Right. so this is the deal. Break open a bottle of Cursor AI. Get Speech to Text working. If you are Irish, quantity has a quality of it's own. Tell the AI to make you a viral app. When it won't compile, yell at it util it does. At some point it will randomly destroy the codebase. Version control my rear end, scream at it until it compiles. You will probably have about 6 lines of code though, and it won[t actually do anything. Repeat ... Until you have 100 lines of code that will compile.
Copy that into notepad. Make it clear to the AI that you know where it lives.
Then copy/paste that Notepad masterpiece back into Cursor and whisper softly: “Behave.”
The AI will respond by hallucinating 4000 warnings about semicolons. Ignore them. They’re lies.
Don’t fight it. Let the madness flow.
When you finally get something that vaguely resembles an app screen — a rectangle with colors, maybe a rogue text label that says “Hello from 1998” — take a screenshot.

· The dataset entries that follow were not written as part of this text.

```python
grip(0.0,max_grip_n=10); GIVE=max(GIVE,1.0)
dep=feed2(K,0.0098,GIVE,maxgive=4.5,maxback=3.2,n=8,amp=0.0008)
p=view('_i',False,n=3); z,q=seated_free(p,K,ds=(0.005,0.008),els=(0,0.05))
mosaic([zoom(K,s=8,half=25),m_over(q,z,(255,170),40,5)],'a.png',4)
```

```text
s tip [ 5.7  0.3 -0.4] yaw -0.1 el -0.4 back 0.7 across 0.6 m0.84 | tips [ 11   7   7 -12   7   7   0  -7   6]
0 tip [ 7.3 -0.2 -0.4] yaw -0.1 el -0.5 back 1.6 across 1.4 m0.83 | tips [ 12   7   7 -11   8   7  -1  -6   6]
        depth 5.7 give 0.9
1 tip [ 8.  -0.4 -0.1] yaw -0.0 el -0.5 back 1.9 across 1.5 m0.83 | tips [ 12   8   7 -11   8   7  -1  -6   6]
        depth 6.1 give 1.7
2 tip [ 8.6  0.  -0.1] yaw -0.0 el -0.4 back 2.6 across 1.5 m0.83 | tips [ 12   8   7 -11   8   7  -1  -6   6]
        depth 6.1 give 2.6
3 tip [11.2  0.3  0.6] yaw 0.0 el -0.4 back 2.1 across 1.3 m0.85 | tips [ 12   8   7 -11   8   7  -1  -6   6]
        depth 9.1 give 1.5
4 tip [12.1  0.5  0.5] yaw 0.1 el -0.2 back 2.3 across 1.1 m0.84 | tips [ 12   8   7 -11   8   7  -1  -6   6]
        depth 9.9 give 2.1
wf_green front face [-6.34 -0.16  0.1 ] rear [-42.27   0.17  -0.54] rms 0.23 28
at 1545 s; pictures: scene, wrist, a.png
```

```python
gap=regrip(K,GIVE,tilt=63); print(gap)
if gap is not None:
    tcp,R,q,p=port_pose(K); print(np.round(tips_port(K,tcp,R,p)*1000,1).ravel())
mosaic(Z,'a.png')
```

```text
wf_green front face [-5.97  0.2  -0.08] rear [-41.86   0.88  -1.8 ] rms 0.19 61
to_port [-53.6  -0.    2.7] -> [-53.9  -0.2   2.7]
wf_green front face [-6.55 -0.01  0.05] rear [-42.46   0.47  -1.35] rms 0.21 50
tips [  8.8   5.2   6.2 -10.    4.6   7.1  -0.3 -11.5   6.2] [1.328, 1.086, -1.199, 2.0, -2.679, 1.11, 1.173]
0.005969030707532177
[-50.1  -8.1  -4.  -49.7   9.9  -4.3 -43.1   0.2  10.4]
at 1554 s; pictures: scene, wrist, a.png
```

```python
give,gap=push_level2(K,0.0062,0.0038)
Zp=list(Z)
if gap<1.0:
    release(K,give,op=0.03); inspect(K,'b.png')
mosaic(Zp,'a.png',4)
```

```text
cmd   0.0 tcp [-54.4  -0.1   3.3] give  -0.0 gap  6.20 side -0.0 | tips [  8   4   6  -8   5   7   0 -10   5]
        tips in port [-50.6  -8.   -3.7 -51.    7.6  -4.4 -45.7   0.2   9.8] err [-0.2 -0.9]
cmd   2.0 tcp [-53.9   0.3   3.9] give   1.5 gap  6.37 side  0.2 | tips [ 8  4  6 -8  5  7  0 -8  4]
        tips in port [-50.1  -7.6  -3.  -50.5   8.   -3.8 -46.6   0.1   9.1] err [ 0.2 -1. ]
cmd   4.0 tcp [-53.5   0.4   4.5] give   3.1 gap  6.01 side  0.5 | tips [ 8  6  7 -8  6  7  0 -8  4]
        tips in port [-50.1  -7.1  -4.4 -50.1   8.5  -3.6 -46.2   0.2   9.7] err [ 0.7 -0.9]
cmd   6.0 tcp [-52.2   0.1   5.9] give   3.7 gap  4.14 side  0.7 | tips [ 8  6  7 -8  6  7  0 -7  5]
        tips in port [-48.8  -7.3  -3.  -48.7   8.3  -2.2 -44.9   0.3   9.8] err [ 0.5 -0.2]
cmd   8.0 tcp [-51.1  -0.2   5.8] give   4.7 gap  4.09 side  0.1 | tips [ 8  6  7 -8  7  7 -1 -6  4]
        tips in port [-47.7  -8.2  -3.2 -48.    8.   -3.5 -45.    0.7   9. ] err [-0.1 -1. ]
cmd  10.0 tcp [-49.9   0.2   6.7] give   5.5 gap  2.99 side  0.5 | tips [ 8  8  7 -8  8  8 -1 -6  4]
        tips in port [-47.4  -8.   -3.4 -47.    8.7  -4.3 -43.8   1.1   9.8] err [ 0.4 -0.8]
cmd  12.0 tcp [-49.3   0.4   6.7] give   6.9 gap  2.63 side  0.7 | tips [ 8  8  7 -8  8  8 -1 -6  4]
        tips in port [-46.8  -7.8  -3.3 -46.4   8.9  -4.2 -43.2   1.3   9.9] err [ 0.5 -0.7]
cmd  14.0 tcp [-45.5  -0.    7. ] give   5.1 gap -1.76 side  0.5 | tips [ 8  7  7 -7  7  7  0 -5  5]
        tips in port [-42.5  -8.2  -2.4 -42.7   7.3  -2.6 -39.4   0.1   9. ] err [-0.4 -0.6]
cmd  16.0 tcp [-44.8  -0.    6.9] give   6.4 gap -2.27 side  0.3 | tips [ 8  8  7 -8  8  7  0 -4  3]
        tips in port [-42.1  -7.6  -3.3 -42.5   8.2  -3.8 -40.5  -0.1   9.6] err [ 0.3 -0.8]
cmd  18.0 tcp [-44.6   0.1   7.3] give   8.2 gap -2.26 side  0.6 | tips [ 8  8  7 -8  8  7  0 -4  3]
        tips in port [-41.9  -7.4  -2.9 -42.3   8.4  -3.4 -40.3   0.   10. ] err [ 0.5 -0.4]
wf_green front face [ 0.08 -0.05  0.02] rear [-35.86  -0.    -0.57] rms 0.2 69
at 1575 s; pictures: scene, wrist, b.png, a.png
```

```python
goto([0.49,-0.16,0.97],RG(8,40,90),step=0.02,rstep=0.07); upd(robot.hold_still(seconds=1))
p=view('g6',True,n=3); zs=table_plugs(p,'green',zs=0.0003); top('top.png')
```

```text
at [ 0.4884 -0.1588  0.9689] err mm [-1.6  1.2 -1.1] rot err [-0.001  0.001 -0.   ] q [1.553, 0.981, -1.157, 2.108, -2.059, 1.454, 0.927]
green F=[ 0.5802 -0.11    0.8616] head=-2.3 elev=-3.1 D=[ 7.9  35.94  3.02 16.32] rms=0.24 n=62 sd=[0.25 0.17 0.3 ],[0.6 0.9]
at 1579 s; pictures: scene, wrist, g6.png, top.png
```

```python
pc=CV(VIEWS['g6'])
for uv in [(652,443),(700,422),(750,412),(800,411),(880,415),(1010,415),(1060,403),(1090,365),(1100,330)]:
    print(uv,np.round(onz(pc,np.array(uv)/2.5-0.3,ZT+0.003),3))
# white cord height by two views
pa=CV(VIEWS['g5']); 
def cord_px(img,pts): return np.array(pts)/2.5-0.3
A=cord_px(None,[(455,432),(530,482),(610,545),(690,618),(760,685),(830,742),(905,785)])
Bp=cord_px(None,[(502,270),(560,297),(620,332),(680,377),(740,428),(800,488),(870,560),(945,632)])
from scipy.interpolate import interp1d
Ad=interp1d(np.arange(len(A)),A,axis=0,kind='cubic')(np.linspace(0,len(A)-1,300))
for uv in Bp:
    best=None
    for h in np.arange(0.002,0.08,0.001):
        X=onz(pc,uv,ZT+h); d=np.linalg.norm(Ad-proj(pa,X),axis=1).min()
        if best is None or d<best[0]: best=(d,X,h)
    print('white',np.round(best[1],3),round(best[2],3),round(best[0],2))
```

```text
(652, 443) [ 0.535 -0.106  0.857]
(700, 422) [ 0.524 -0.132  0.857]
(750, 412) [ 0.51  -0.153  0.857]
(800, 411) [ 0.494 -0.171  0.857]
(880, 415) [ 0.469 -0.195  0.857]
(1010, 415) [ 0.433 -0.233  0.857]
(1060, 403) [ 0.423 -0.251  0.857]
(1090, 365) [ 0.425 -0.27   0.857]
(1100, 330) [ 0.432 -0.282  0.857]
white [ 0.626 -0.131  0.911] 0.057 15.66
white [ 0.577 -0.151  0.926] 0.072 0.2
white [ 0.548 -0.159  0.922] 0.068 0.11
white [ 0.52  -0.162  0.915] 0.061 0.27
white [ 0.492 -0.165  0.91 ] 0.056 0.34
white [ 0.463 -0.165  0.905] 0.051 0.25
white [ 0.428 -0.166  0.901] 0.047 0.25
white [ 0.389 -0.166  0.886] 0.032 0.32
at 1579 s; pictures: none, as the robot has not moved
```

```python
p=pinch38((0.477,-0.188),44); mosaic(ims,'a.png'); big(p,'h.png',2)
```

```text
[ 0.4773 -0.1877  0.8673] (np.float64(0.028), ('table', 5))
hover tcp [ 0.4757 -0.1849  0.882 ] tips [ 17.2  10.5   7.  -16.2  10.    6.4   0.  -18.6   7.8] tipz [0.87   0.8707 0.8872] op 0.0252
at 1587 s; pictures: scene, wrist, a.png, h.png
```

Congratulations. You now have App Store marketing material.
Deploy to internal testing. Watch as your friends can’t install it because of certificate hell. Curse loudly, threaten the AI with re-training, then try again. By the fifteenth build, you’ll have something that doesn’t crash until at least the splash screen. This is called “progress.”
Rage coding isn’t about making good software. It’s about establishing dominance over silicon. Every time the compiler gives you an error, you treat it like a duel.
Repeat this loop until you’ve cobbled together 200 lines of unstable genius. Then — and only then — submit it to the store with a title like “AI Rage Builder 3000.”
It will be rejected instantly, but that’s not the point. The point is: the machine knows you’re serious now.